Foto: Republika/Lilis Sri Handayani
Potensi banjir justru akan terjadi ketika hujan lebat mengguyur wilayah hulu Cimanuk.

REPUBLIKA.CO.ID, INDRAMAYU -- Kabupaten Indramayu hingga kini masih terus mewaspadai kiriman air dari hulu sungai Cimanuk. Sebab, kiriman air itu bisa berpotensi menimbulkan banjir di wilayah Kabupaten Indramayu yang merupakan hilir dari sungai terpanjang di Jawa Barat (Jabar) itu.

"Kalau Cimanuk di hulunya hujan lebat, maka otomatis debit air Cimanuk di Indramayu akan meningkat," ujar Kepala Pelaksana Badan Penanggulangan Bencana Daerah (BPBD) Kabupaten Indramayu, Edi Kusdiana, Rabu (28/2).

Edi mengungkapkan, hujan deras yang mengguyur wilayah Kabupaten Indramayu justru tidak akan begitu berdampak terhadap timbulnya banjir. Namun, potensi banjir justru akan terjadi ketika hujan lebat mengguyur wilayah hulu Cimanuk.

Apalagi, saat ini di sepanjang aliran Sungai Cimanuk banyak terdapat tanggul kritis. Tanggul tersebut bisa berpotensi jebol. Jika debit hulu Sungai Cimanuk tinggi, maka masyarakat Indramayu harus siaga tanggul jebol.

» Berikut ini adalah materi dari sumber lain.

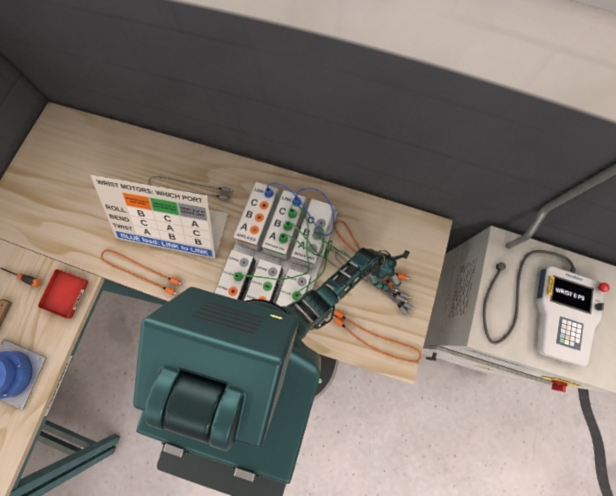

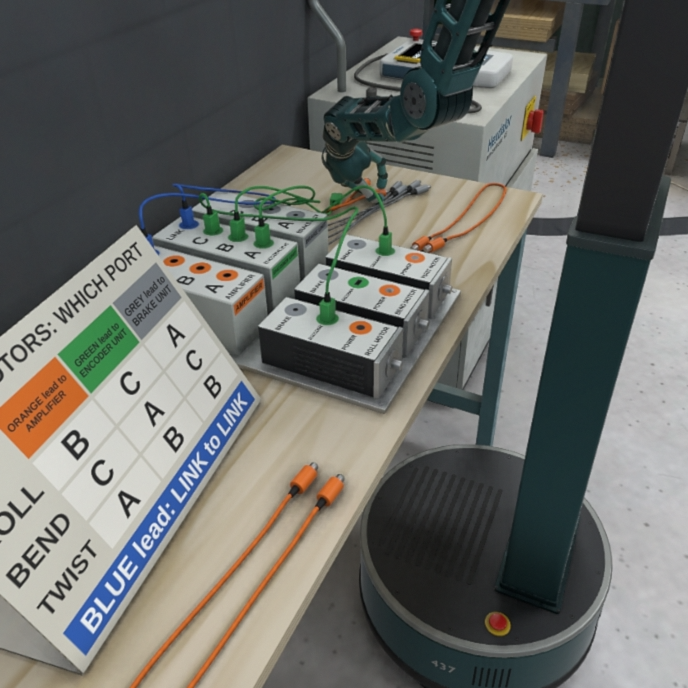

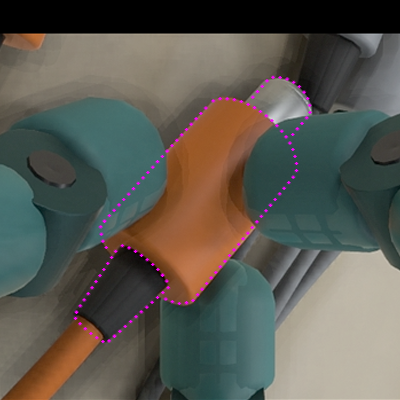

Edi menambahkan, saat debit sungai Cimanuk tinggi dan sempat melimpah pekan lalu, dampaknya ke pemukiman tidak terlalu dirasakan. Hanya saja di beberapa wilayah dilaporkan tanggul-tanggul mengalami rembes, seperti di Pamayahan, Panyindangan Kulon, Rambatan Wetan, dan Pilangsari.

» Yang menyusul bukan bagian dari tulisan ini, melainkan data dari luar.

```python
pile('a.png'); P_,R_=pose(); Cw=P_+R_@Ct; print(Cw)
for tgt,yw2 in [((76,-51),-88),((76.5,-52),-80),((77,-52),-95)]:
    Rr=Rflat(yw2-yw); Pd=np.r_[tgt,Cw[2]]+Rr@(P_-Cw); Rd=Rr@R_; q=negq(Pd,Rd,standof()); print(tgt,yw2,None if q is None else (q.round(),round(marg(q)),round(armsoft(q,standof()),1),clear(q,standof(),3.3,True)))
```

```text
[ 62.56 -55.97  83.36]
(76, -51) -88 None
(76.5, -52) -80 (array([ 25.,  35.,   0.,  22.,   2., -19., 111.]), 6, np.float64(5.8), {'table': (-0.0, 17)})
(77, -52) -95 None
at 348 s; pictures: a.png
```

BPBD Indramayu pun saat ini terus memantau ketinggian air di Bendung Bangkir. Pekan lalu, ketinggian muka air di Bendung Bangkir sempat menyentuh 5,8 meter. Padahal, normalnya hanya berkisar tiga meter. 

"Terkait stok logistik bencana, saat ini aman. Ada di Bulog dan Dinas Sosial setempat," tutur Edi.

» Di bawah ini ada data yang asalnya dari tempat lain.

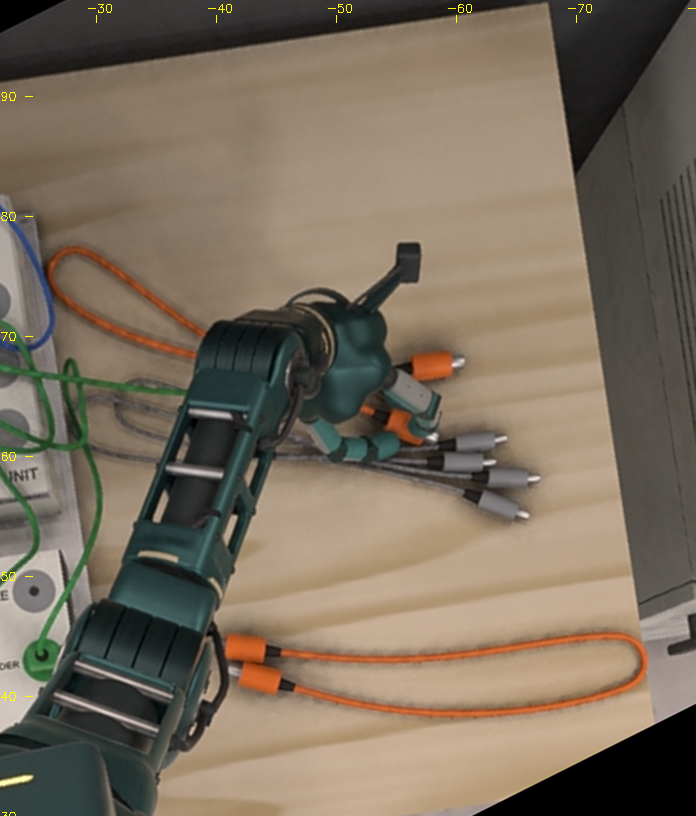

Sementara itu, Bupati Indramayu Anna Sophanah berharap Balai Besar Wilayah Sungai (BBWS) Cimanuk Cisanggarung segera melakukan perbaikan tanggul kritis pada tahun ini. Sebab, kondisi tanggul kritis yang ada saat ini sudah mengkhawatirkan.

"Agar masyarakat Indramayu tidak terdampak oleh meluapnya Sungai Cimanuk," tutur Anna.